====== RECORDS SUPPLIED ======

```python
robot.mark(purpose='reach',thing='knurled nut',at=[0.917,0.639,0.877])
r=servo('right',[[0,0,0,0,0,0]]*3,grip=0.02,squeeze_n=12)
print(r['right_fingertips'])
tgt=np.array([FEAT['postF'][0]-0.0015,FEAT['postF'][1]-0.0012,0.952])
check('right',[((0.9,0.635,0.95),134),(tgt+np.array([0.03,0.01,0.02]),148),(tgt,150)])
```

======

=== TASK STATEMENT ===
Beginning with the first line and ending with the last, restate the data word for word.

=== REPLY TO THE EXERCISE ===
```python
robot.mark(purpose='reach',thing='knurled nut',at=[0.917,0.639,0.877])
r=servo('right',[[0,0,0,0,0,0]]*3,grip=0.02,squeeze_n=12)
print(r['right_fingertips'])
tgt=np.array([FEAT['postF'][0]-0.0015,FEAT['postF'][1]-0.0012,0.952])
check('right',[((0.9,0.635,0.95),134),(tgt+np.array([0.03,0.01,0.02]),148),(tgt,150)])
```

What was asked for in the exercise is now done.